No último concurso vestibular, o professor percebeu que vários surdos fizeram a prova e foram bem, sendo que dez passaram do ponto de corte. No entanto, com a prova de redação, apenas dois alunos tiveram êxito, sendo que esses são os que têm mais contato com a língua portuguesa. Para Wilson, a redação do vestibular é feita para o português dos ouvintes, o que acaba prejudicando candidatos surdos. “Eu sinto que os surdos são reféns da língua portuguesa. É muito difícil a compreensão, porque, infelizmente, o português não é a primeira língua dos surdos” comenta.
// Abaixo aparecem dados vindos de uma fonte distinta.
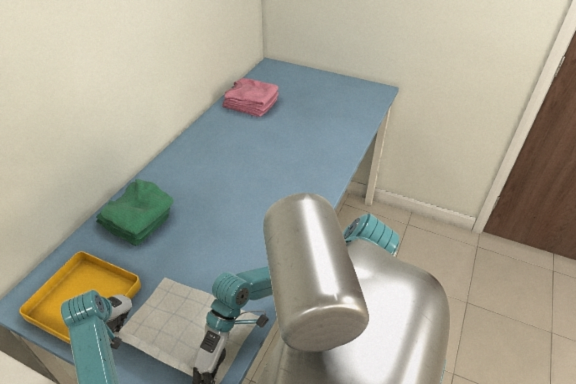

O professor acredita que a prova de redação deveria ser em vídeo para que a pessoa surda pudesse tratar do assunto falando em Libras. “Eu sei que a língua portuguesa é muito difícil para as pessoas surdas e era muito provável que elas fossem mal na redação, porque as regras de português são diferentes”, explica.

Libras é a primeira língua dos surdos- e não o português, como a maioria das pessoas acredita. Wilson, que acredita na mudança do processo seletivo, torce para que, futuramente, essas regras possam ser modificadas para que os surdos possam ter as mesmas oportunidades.

Em relação a sua vida pessoal, o professor de cabelos acinzentados e sempre com um sorriso no rosto conta que é casado e diz conseguir distinguir bastante a vida privada da vida acadêmica, mesmo que a última exija um pouco mais de atenção.

A UFSM ainda conta com outros dois professores surdos, André Reichert, professor efetivo e colega de profissão de Wilson, e também uma professora substituta em Libras, Angelisa Goebel. No Brasil todo, há apenas sete professores doutores surdos e existem muitos que estão fazendo mestrado, além dos que fazem especialização. “Acho que deve haver mais ou menos uns cem professores na área” finaliza o professor, que se comunica, agilmente, pela língua de sinais, e é um exemplo para toda a sociedade.